Santi e vampiri… “Le avventure del cadavere”

Data: 01/08/08

Rivista: agosto 2008

Che mai può accomunare santi e vampiri al punto da spingere Carlo Drogheria, caporedattore di Questotrentino, a farli oggetto di una trattazione parallela? Ambedue si caratterizzano per la capacità di uscire in carne ed ossa, ad anni dalla morte, dai loro sepolcri per intromettersi nelle faccende quotidiane dei “veri” viventi. I primi sono “positivi”: aiutano i vivi, intercedono per conto loro presso Dio, li proteggono da pericoli e malattie (si pensi agli ex voto!). I secondi sono “negativi”: tormentano gli uomini, succhiano loro il sangue (la linfa vitale), portano malattie ed arrivano ad uccidere. In ogni caso, santi e vampiri sono esseri straordinari per i quali non valgono le leggi della Natura le quali impongono, con la morte, la cessazione di ogni funzione vitale e di relazione coi viventi.
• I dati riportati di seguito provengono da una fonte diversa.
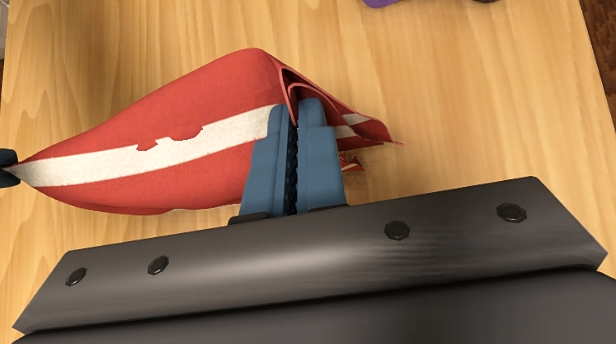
All’origine di questa qualità prodigiosa sta la plurimillenaria credenza popolare che certi defunti (e quindi in teoria ognuno di noi!) non muoiano del tutto, ma conservino una qualche forma di vitalità e contatto “post mortem”.

la copertina mostra la morte mentre entra dalla porta per colpire un signore su un letto con accanto un angeloSanti e Vampiri, Autore: Carlo Drogheria, edizione: Stampa Alternativa, 14 Euro

I santi, con i loro miracoli, appaiono presto nel panorama mistico del cristianesimo e vi restano per centinaia d’anni anche se, oggi, quella loro capacità sovrumana di negare la morte e di essere nostri benèfici custodi si è offuscata. Non vi sono più santi che da dentro il sepolcro cantano assieme ai fedeli durante una messa, né un San Filippo Neri che, denudato dopo morto, provvede ripetutamente a coprirsi da sé le sue vergogne; e ancor meno un San Roberto, che tenta di distruggere la propria tomba reclamando una sistemazione più dignitosa.

Dal canto suo, la leggenda del vampiro risale alla notte dei tempi, forse di origine sciamanica. Ha subito, nei millenni, modifiche e rielaborazioni ma la sua comparsa nell’immaginario di grandi folle dell’Europa occidentale risale alla fine del seicento. Vi era arrivata da quella dell’Est dove, più che una semplice saga, fu una vera e propria epidemia.

Con gran probabilità, il vampirismo fu un’interpretazione collettiva, quasi una leggenda metropolitana, messa in moto dalle cupe atmosfere di ignoranza, terrore e crudeltà che si respiravano negli sperduti villaggi di quell’area tra XVI e XVIII secolo (Dracula, i turchi, pogrom).

Ogni folklore ha ideato rimedi propri al vampirismo. Tra loro: paletti di legno di frassino da conficcare nel cuore, l’esumazione del presunto vampiro con cremazione, l’aglio come blanda misura precauzionale e ultima, ma non per importanza, la fede religiosa (la croce li mette in fuga) e una profonda rettitudine morale e di pensiero.

Santi e vampiri sono accomunati anche nell’uscita di scena. A fine ‘700, cinquant’anni di illuminismo e la rivoluzione francese metteranno in un angolo la loro credibilità. In pochi anni i primi finiranno relegati tra i fenomeni minori di una devozione che ha avuto una notevole importanza per la Chiesa nel suo rapporto con i fedeli. Dei vampiri, ultimo tentativo di dare linfa a una tradizione stregonesca millenaria, restano delle tracce nella festa di Halloween. L’usanza è nata dal convincimento che, nella notte del 31 ottobre, i morti vaghino per la terra con dei fuochi in mano alla ricerca di vivi da portar via: da qui la necessità di munirsi di una maschera orripilante e di una zucca intagliata alla finestra con un lume dentro per ingannarli e sottrarsi alla cattura.